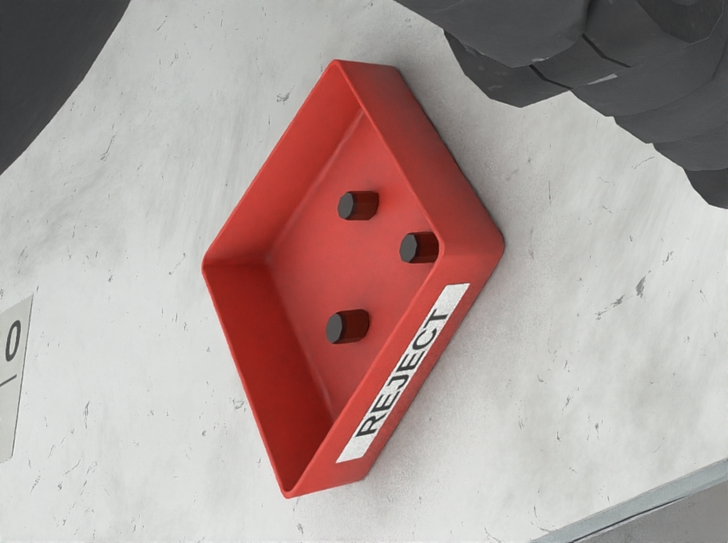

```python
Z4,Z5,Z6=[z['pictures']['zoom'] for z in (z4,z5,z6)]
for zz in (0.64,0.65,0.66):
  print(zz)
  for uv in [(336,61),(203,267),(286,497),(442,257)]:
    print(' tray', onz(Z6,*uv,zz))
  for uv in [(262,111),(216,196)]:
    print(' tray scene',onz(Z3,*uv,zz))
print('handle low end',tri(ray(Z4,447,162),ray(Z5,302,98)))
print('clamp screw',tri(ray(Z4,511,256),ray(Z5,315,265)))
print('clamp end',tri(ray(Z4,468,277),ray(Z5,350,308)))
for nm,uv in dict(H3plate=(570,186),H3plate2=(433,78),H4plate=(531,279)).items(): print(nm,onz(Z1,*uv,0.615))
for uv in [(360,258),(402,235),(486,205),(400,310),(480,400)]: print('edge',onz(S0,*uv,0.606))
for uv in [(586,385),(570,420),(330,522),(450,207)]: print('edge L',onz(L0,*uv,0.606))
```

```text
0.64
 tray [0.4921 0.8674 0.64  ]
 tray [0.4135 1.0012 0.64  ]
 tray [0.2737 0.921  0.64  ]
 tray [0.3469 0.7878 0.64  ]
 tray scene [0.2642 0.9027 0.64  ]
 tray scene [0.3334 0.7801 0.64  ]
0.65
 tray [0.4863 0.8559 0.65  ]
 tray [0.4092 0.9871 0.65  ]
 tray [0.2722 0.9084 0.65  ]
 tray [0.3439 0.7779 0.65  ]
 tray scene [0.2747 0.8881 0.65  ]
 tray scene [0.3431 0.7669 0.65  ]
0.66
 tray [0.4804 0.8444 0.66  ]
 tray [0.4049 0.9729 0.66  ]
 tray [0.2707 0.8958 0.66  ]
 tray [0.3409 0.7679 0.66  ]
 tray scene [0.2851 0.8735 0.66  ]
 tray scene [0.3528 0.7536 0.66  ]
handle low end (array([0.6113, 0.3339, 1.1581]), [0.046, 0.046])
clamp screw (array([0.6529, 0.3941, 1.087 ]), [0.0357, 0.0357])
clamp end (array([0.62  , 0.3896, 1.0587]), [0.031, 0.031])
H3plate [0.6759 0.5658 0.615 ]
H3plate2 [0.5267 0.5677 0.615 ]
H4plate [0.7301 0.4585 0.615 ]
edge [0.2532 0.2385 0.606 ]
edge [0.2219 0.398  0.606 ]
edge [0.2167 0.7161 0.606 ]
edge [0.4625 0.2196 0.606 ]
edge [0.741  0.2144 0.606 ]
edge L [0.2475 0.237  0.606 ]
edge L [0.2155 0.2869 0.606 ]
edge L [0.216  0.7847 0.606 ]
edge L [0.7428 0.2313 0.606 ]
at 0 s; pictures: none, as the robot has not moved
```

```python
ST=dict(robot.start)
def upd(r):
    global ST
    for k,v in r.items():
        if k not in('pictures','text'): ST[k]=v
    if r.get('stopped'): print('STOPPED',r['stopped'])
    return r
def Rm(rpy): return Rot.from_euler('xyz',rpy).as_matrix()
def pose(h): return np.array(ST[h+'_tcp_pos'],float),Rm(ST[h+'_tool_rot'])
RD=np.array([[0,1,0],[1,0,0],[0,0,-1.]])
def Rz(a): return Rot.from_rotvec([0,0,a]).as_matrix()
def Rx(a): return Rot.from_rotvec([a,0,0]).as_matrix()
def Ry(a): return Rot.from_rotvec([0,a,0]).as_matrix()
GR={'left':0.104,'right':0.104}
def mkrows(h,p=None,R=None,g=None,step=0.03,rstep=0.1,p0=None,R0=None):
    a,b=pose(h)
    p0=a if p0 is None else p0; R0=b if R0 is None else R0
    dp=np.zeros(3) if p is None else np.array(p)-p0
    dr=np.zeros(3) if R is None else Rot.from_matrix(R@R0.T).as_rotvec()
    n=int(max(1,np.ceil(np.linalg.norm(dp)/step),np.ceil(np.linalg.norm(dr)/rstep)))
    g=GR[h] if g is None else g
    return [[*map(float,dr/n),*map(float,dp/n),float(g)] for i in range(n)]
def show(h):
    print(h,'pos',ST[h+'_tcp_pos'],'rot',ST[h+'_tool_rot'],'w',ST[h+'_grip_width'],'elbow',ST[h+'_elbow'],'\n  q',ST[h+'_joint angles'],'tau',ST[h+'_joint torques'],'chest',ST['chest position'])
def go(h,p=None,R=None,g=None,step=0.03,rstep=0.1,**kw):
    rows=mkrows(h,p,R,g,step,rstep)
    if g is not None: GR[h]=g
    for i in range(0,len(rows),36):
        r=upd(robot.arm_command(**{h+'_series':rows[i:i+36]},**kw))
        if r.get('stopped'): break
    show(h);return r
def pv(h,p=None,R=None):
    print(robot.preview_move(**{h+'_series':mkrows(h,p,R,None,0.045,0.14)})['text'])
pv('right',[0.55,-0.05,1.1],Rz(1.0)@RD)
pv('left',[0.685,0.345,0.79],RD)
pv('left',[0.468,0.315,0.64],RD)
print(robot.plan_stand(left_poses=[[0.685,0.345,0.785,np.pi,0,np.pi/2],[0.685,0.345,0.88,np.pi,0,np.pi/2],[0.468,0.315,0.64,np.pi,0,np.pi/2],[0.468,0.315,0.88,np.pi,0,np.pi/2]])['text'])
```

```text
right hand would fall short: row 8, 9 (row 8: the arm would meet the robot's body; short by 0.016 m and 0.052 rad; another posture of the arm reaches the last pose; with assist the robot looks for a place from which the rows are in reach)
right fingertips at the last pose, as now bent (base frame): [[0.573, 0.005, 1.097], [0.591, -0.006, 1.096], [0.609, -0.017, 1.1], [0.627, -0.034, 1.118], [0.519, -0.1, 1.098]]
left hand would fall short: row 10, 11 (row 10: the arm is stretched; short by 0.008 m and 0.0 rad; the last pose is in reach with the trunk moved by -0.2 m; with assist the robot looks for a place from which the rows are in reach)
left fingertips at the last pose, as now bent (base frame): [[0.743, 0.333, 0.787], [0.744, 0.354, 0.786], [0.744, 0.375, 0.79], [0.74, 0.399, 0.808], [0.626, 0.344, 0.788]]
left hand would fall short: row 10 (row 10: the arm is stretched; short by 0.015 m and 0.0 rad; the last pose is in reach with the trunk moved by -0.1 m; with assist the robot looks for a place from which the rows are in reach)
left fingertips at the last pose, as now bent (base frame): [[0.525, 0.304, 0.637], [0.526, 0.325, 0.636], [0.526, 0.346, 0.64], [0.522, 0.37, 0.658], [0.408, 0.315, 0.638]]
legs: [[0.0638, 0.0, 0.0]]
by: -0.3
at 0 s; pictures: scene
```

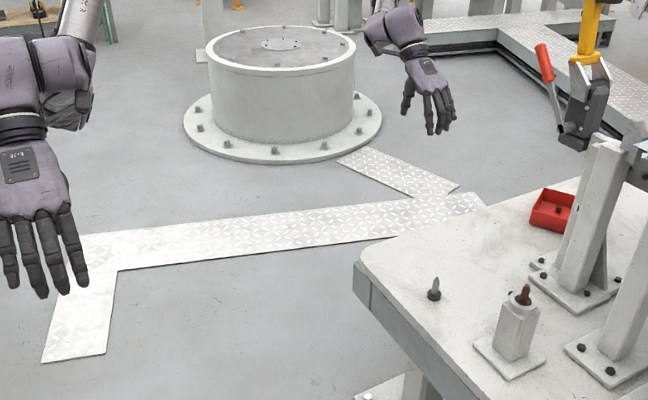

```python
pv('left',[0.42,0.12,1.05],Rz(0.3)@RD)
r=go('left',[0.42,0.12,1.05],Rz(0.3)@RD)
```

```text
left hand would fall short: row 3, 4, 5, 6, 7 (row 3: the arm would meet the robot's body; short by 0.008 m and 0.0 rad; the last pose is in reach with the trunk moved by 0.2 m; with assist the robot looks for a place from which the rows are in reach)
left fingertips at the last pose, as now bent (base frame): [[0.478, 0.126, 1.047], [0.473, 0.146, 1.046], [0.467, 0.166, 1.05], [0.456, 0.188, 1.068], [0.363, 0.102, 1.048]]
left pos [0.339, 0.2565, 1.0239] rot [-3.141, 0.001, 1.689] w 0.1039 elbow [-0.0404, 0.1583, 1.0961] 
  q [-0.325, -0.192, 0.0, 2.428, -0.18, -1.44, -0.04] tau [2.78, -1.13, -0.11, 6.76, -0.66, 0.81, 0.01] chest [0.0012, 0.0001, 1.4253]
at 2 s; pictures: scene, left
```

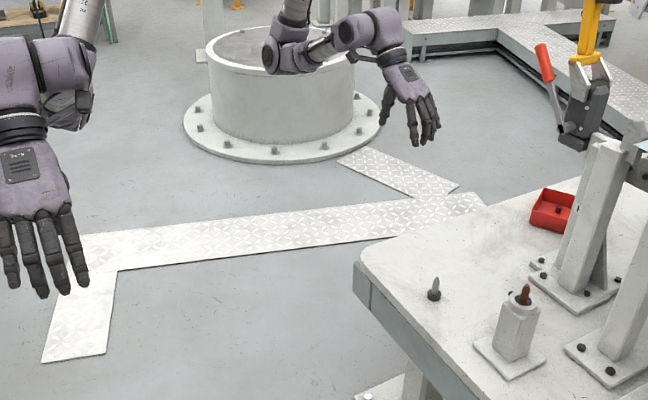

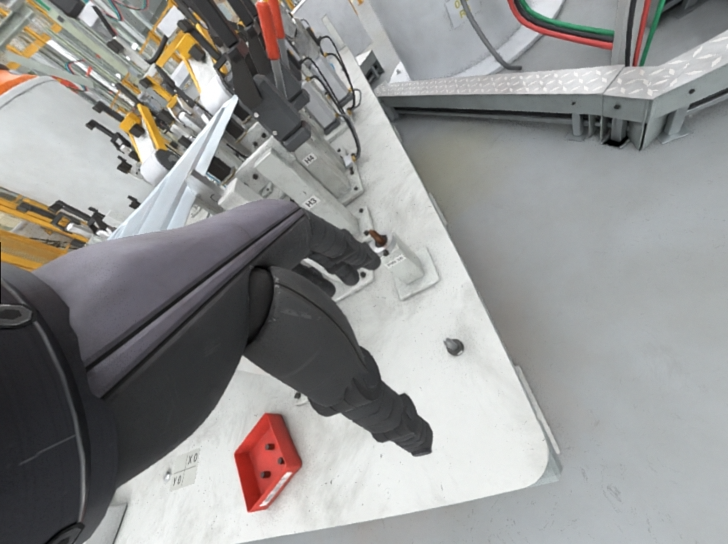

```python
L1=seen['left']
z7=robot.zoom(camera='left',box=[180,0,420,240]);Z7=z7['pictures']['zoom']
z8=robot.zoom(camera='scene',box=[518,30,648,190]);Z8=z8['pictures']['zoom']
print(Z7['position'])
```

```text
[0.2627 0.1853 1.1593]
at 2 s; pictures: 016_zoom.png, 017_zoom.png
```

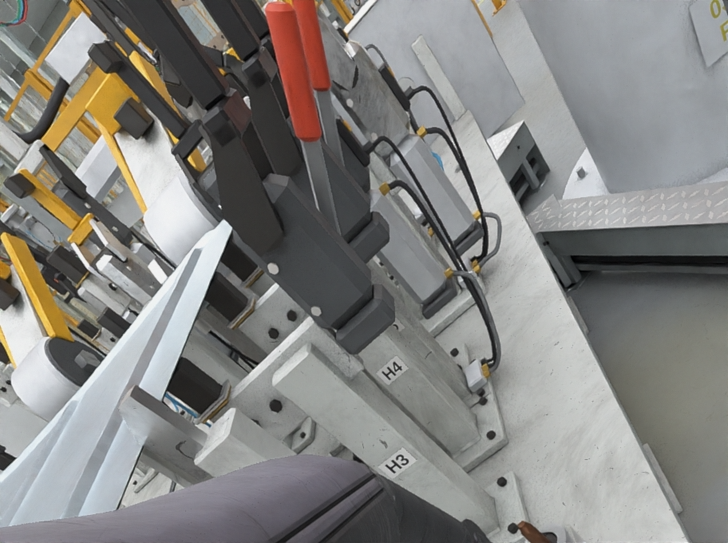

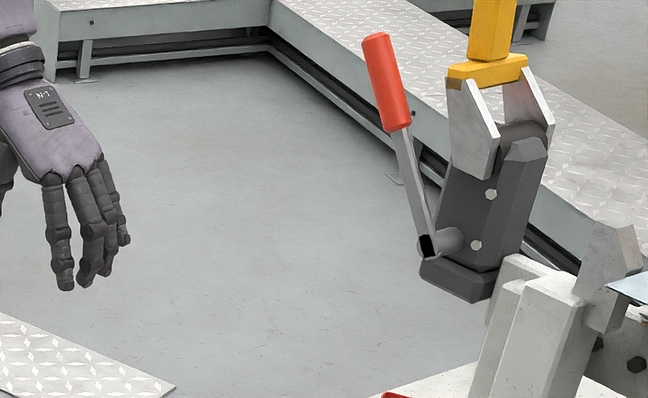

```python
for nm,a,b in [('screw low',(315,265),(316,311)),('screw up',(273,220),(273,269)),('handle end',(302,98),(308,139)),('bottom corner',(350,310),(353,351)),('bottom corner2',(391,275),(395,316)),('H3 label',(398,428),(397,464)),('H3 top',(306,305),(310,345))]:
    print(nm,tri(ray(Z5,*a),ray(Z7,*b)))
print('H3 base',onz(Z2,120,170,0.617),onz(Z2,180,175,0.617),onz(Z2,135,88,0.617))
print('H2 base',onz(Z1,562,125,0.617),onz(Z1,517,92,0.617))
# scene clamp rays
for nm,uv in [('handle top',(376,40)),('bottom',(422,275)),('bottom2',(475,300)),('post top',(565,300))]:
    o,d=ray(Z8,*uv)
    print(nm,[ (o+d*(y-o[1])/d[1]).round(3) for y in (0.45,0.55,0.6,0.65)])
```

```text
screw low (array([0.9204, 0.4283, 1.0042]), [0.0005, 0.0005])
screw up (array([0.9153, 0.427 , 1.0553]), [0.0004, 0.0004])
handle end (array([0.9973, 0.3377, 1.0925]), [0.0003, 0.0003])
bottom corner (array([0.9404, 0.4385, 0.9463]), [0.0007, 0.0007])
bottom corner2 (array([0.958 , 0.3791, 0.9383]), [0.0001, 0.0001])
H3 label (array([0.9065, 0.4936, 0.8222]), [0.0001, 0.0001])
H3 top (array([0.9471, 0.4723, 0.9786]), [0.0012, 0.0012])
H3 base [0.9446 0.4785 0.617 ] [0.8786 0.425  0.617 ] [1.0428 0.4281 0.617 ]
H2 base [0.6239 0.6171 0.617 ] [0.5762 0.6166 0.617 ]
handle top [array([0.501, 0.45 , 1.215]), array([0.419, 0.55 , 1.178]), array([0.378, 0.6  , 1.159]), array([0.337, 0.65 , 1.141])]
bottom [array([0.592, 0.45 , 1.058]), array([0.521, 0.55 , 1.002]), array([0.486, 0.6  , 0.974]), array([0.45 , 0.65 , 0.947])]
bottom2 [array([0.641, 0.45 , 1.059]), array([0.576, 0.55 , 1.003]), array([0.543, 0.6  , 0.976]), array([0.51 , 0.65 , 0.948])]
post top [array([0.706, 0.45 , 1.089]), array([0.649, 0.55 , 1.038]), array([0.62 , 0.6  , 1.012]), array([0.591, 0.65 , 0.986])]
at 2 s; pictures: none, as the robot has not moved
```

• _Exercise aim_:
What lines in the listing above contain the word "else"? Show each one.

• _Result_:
    p0=a if p0 is None else p0; R0=b if R0 is None else R0
    dp=np.zeros(3) if p is None else np.array(p)-p0
    dr=np.zeros(3) if R is None else Rot.from_matrix(R@R0.T).as_rotvec()
    g=GR[h] if g is None else g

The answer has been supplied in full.